Простая, но эффективная методика, позже эффективно использованная в Зулуленде, дала плоды: уже осенью, - аккурат когда Золотой Берег от океана до Пра был официально объявлен колонией, - Асанте Нкабом поползла по швам. А когда асантехене Менса Бонсу, младший брат смещенного за пронепригодность Кофи Кари Кари, попытался заставить глав оманов, которые, как выяснилось, не кормили Кумаси, но, напротив, жили за счет дотаций оттуда,  войти в «обновленный Союз», те встали в позу, обратились за поддержкой к «детям Вдовы», и в ранее монолитной Конфедерации начались, как пишут нынешние ганские историки, «годы смятения»: период усобиц, смут и бескровных дворцовых переворотов.

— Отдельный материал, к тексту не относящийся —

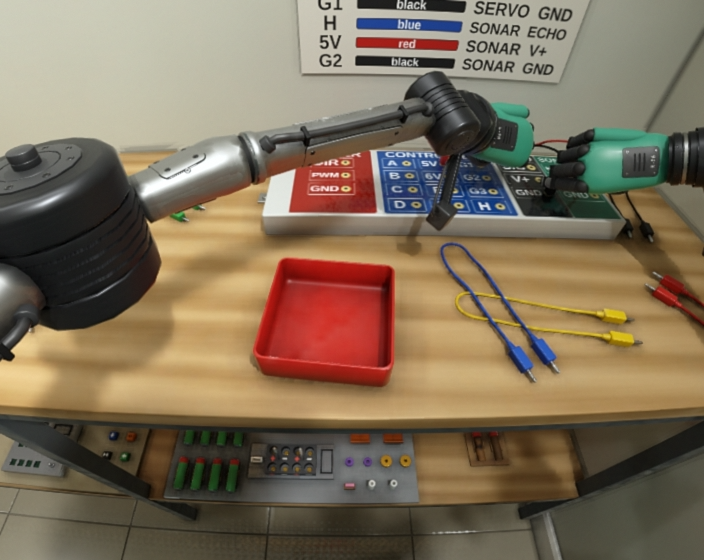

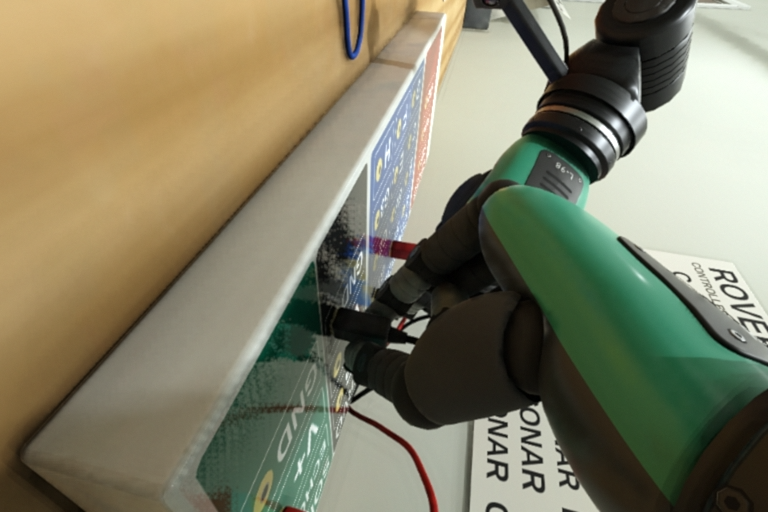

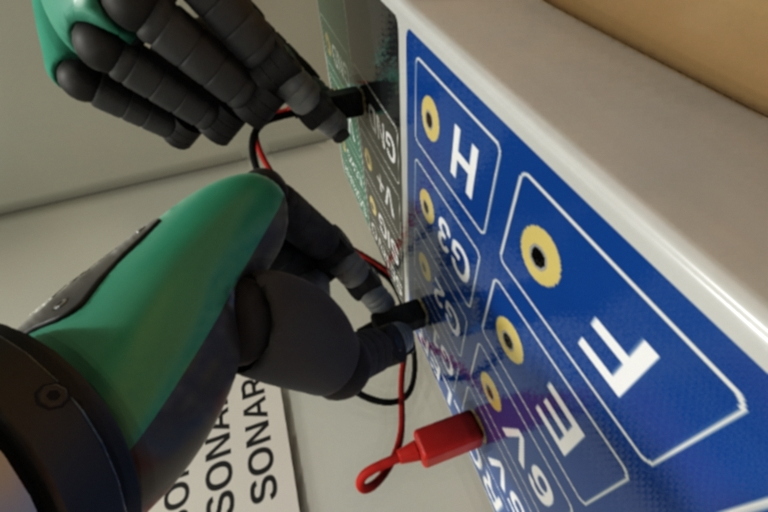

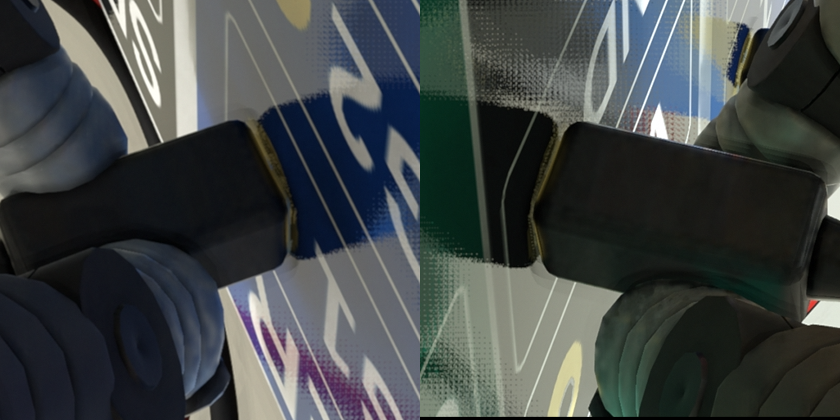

Сколько угодно независимости


Более двадцати лет прошли как бы мирно, но именно «как бы». Ашанти пытались «перезагрузиться», стабилизировав ситуацию в новых, предельно неприятных условиях, англичане гадили, как могли, стремясь дожать и добиться согласия асантехене и Совета на протекторат, обещая облегчить условия выплат по долгам, поскольку совершенно дикая сумма контрибуции, как ни гнали вал золотые рудники, истощала страну. Однако на отказ от независимости власти Кумаси пойти не могли, это противоречило самым глубинным слоям их и всего народа подсознания, так что оба предложения, - и в 1891-м, и в 1894-м, - были вежливо отклонены. А потом советники молодого, неопытного асантехене Премпе II совершили непростительную ошибку, разрешив посетить Кумаси «научным экспедициям» из Франции и Германии и достаточно откровенно с ними поговорив.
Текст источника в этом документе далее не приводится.